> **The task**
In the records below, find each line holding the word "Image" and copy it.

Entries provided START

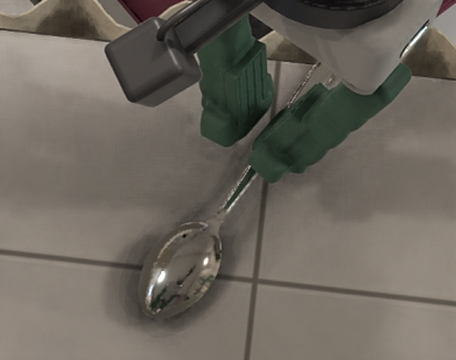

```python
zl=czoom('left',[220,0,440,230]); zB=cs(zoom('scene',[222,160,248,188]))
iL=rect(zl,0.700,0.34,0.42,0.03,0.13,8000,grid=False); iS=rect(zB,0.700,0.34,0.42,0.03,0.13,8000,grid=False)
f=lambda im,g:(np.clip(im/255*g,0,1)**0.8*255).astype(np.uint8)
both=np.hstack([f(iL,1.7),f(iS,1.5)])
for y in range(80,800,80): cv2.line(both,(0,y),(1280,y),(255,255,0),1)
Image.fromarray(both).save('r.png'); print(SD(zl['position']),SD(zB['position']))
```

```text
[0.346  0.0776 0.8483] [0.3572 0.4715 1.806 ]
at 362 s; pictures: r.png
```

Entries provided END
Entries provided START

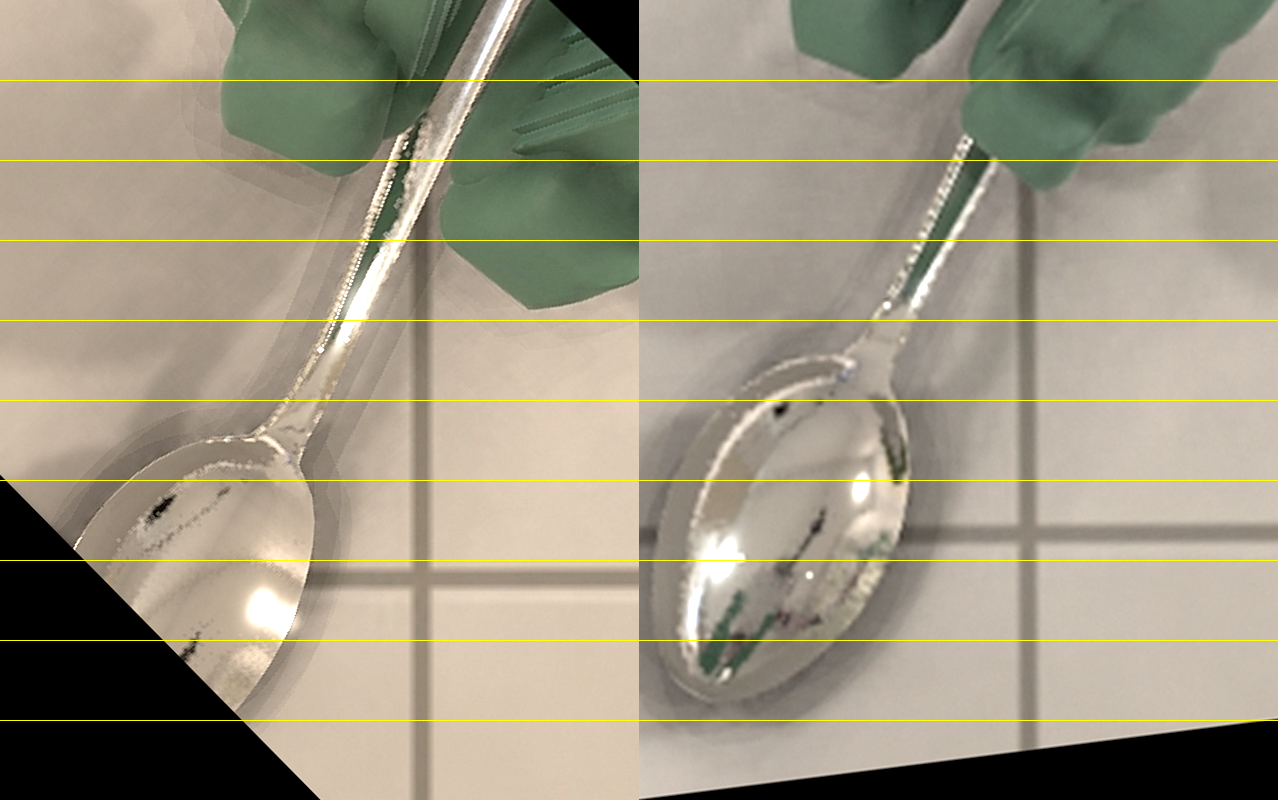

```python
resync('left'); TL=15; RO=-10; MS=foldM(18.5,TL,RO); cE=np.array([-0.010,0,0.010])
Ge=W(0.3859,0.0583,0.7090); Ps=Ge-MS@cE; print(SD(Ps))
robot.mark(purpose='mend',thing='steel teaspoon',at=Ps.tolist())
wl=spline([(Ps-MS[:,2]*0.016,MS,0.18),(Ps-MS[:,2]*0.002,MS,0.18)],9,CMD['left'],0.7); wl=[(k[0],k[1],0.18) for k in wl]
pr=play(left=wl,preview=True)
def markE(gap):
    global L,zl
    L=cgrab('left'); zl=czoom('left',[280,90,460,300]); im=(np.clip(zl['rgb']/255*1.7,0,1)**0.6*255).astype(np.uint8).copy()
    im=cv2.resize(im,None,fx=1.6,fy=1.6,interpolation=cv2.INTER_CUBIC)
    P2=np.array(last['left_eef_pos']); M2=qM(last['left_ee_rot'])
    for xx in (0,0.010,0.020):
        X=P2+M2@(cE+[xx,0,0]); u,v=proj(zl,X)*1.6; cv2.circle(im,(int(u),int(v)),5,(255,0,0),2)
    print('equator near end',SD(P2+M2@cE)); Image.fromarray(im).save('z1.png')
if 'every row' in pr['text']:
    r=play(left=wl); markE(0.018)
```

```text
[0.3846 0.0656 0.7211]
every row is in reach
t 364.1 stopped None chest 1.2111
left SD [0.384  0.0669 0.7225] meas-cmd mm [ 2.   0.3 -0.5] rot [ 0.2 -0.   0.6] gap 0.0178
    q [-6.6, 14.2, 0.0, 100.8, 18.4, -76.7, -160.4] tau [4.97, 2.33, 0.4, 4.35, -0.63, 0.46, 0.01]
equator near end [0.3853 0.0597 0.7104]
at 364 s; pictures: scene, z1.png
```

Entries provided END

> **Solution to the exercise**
Image.fromarray(both).save('r.png'); print(SD(zl['position']),SD(zB['position']))
    print('equator near end',SD(P2+M2@cE)); Image.fromarray(im).save('z1.png')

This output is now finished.